SAY HELLO DENGAN CERPEN ADIKKU KARYA IBU KHATIJAH
SAY HELLO DENGAN CERPEN ADIKKU KARYA KHATIJAH
Oleh: Yusuf Nugraha
Aku masih ingat kata-kata salah seorang dosenku yang selalu diucapkannya, juga dituliskan dalam bukunya. Beliau tidak jarang berpesan bahwa menulis itu adalah salah satu aktivitas silaturahim melalui kata-kata dan tulisan (karya) itu akan membawa nasibnya sendiri.
Untuk itu, anggaplah ini sebuah silaturahimku kepada para gurusianer yang membaca tulisan ini, khususnya kepada gurusianer, Ibu Khatijah. Baru sekali aku bertegur sapa dengannya ketika beliau berkomentar di salah satu coretanku “Bermain-main dengan Cerpen-Cerpen Gurusiana Bag.1”. Beliau memintaku, untuk membaca karyanya yang berjudul Selendang Merah Jambu. Hanya saja, aku belum sempat memenuhi permintaan seperti yang ditulisnya di kolom komentar. Alasan utama, karena cerpen itu terdiri dari beberapa bagian. Yang terakhirnya dipublis saja sudah mencapai bagian ke-49 dengan ending yang masih ‘bersambung’. Butuh waktu khusus dan serius untuk membaca semua itu. Akhirnya, aku coba lihat-lihat karya beliau lainnya. Sampai akhirnya, aku berinisiatif membaca cerpen-cerpen awal yang dipublis di minggu akhir Januari. Dasar pertimbanganku adalah cerpen awal akan menjadi tolak ukur mencermati cerpen-cerpen selanjutnya.

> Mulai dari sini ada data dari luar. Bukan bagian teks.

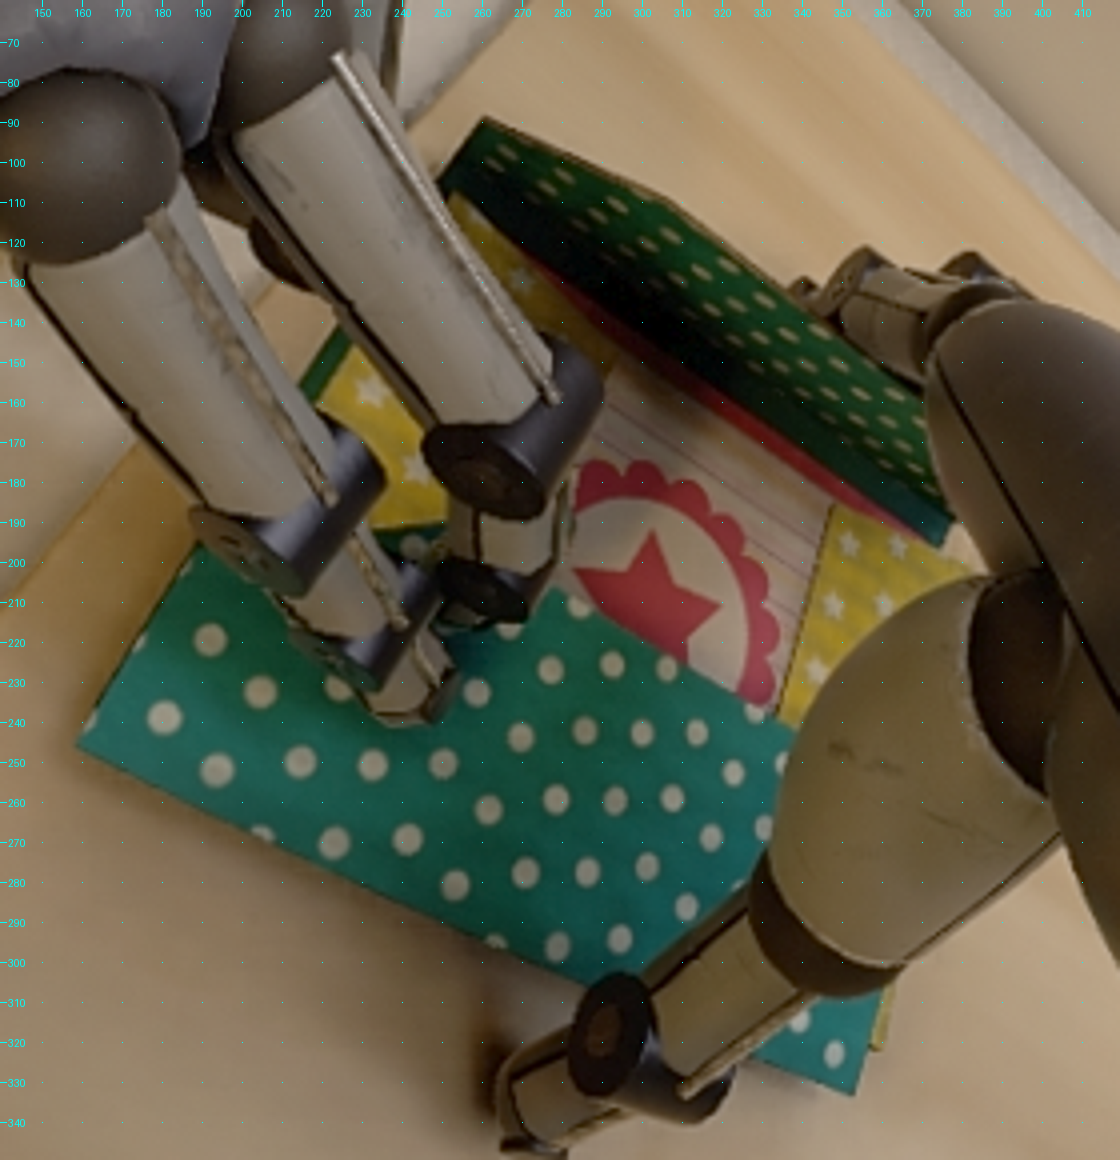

Teringat tulisan salah salah seorang kritikus sastra yang mengatakan bahwa apalah artinya sebuah karya tanpa ada pembaca yang mengapresiasi. Pengarang, teks, dan pembaca merupakan tiga unsur yang tidak bisa terpisahkan. Sebagus apa pun karya itu, hanya akan menjadi ‘artefak’ mati jika tidak ada yang mengapresiasi.
***
Cerpen yang berjudul “Adikku” karya Khatijah terdiri dari 7 bagian walaupun sebetulnya itu satu cerpen. Cerpen tersebut dipublis dari mulai tanggal 25 Januari - 03 februari. Artinya, beliau mempublis satu bagian cerpen perharinya. Saya salut dengan kegigihan seorang Ibu guru yang juga ibu rumah tangga itu. Dalam kesibukannya, tetapi masih sempat menulis setiap hari seperti itu.

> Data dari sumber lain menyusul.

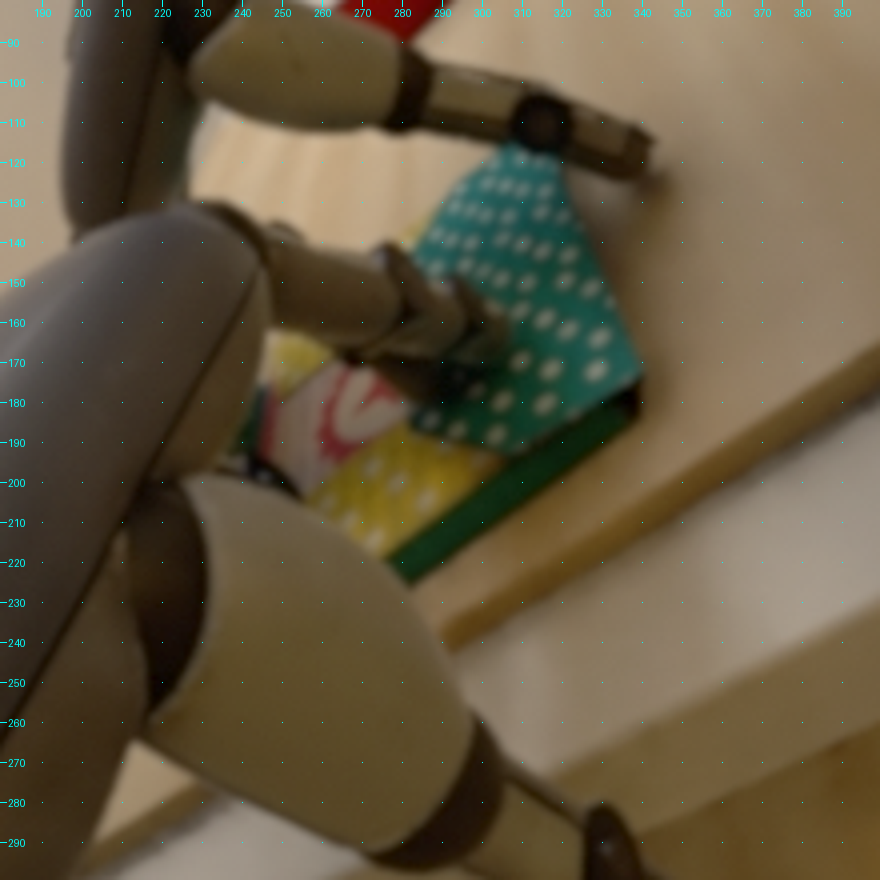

Cerpen ‘Adikku” menceritakan tentang seorang tokoh aku (kakak) yang terpaksa pulang karena kondisi adiknya yang sakit. Sesampainya di rumah orang tuanya, si tokoh aku mendapati adiknya sudah meninggal. Cerita selanjutnya menggambarkan tentang peristiwa pengurusan jenazah adiknya sampai dikuburkan hingga gambaran aktifitas ‘tahlilan’.
Peristiwa dalam cerpen itu mengalir begitu lancar dengan pola kronologis dari mulai si tokoh ‘aku’ dalam bis, dijemput saudaranya, sampai di rumahnya, hingga pada proses pemakamannya adiknya dan aktifitas malam tahlilan. Barulah di dua bagian terkahir (bag.6 dan bag.7) pencerita menggunakan pola flashback yang menggambarkan tokoh aku yang mendapat informasi bahwa kondisi adiknya sedang sakit. Sepertinya, pencerita sengaja mengawali ceritanya dengan sebuah tegangan. Pastinya, pencerita bukan tidak ingat menempatkan ‘orientasi’ di akhir. Hebatnya, walaupun polanya dijungkir balik, tetapi peristiwa itu tetap terjalin utuh.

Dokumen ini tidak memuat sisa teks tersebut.